Recently I had to go to an appointment with a psychologist. My beloved friend was not in town, and I have what they call a boil. In addition, I wanted to think that talking to a specialist is not just a conversation, scratching the tongue. That she could give me some good advice. And just to listen to it. Without interruptions and interjections about what a wonderful situation I have. "But other people, no, listen to me!" My friend could never stop and listen. That's her only drawback.



But it wasn't. My “specialist” turned out to be a very peculiar girl and the conversation, which in my understanding was supposed to be informative and contributing to the solution of my problem, turned out to be as difficult and even silly as possible. From the beginning, I began to be squeezed on those fronts that I did not even pay attention to. We found out my temperament type, then Alexei’s temperament type. Whether we fit each other or the Light is his ideal.

It turned out that my husband is very close spiritually to his touched ex. Because men like these "psychotics", close to children. To which I answered correctly, no. He has nothing like it in his character, and never has. Moreover, I want to have a child with him myself, but I am not sure that we will pull him out financially. And when you work at all, you need to drive the Light around the city.



But a woman claiming to be a professional psychologist stopped me from trying to translate the topic to my husband’s ex-wife. Thank God, I didn’t start blaming my parents, as movie psychologists often do. I probably couldn't stand it. We talked for a long time about our relationship with my husband and about the fact that Sveta has probably been in a relationship with Alexei for a long time, they just keep it a secret from me. To which I replied that I was sure otherwise.

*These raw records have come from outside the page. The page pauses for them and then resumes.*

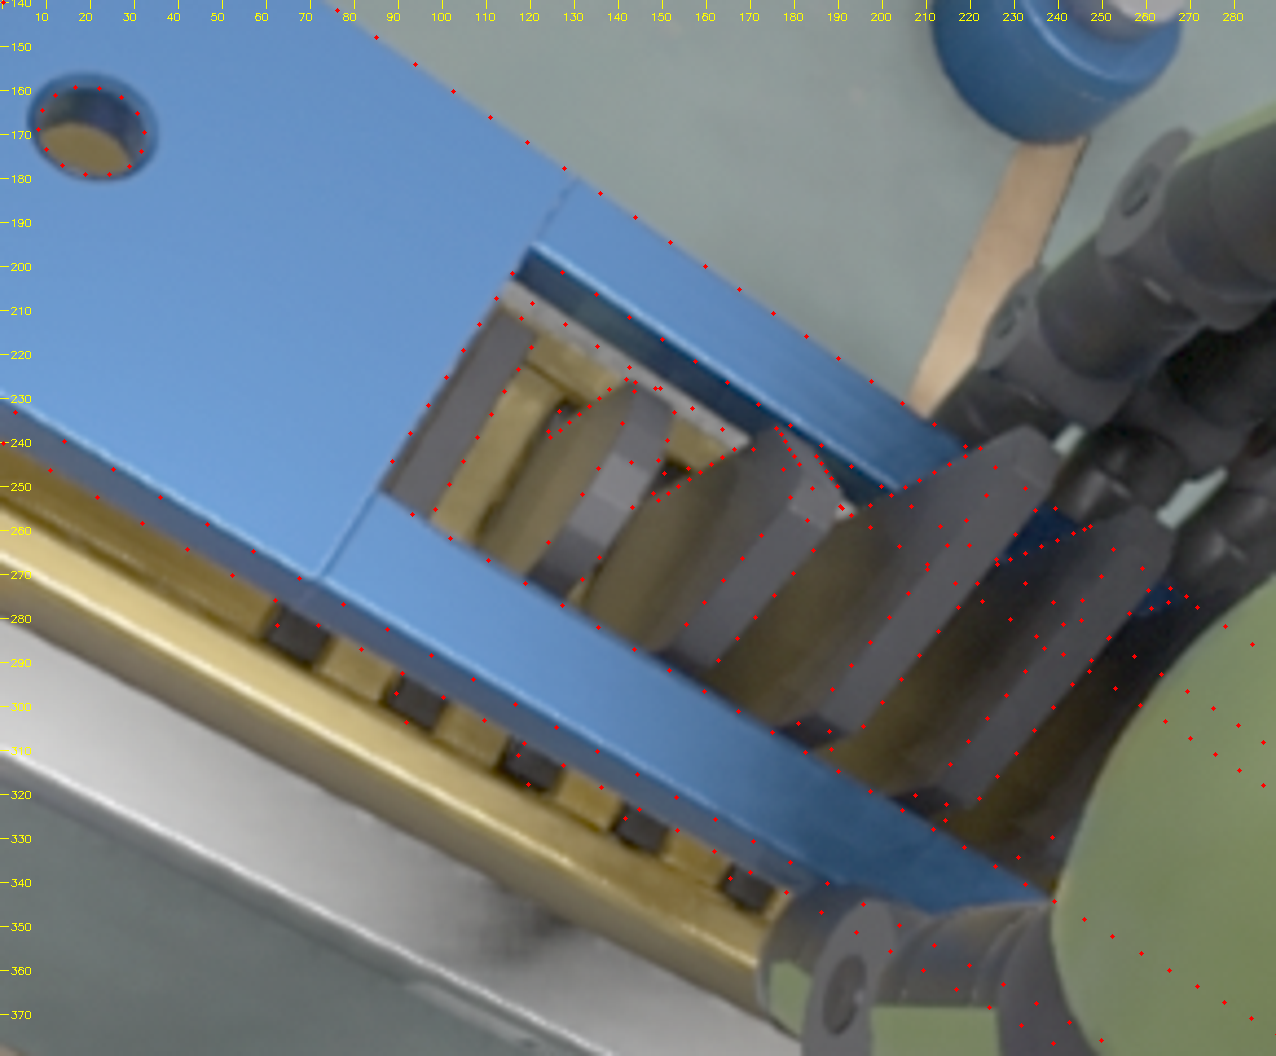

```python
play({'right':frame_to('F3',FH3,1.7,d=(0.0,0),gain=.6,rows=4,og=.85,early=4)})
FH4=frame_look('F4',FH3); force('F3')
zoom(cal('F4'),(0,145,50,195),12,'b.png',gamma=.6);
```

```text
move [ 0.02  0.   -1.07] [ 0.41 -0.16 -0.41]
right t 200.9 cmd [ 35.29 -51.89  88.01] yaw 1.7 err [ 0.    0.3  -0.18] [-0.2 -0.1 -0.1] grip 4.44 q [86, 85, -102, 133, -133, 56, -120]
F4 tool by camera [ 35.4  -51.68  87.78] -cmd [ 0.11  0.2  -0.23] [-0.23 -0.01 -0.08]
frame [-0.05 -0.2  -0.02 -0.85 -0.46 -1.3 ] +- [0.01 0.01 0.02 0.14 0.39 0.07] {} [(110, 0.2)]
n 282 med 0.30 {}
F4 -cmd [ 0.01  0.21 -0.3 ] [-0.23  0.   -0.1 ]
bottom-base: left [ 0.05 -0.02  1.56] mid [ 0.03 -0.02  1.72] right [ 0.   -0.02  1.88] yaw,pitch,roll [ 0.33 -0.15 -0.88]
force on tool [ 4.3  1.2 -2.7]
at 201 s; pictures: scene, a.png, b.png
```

Unfortunately, for my one-time psychologist, I was not in authority, so she just stubbornly ignored my words.

Perhaps it was much more useful to spend that money not on a questionable specialist, but on shopping. Or a gym. I always forget that exercise relaxes your brain and makes your body more resilient. And that's exactly what I could use. Well, at least I wasn't home alone, that's good.



In general, as you know, I have not achieved much success in my question. Conversations with her husband and his ex did not lead to anything. Psychologist, I'd rather not talk about her. And my friend still hasn't come, although she's unlikely to be able to advise me on this. So, people of the Internet, I'm talking to you. Maybe someone can give me some advice about my situation. Maybe someone had something like that. I would be very grateful. I can't stand it anymore, but I'm still holding on. Or should I find a new man?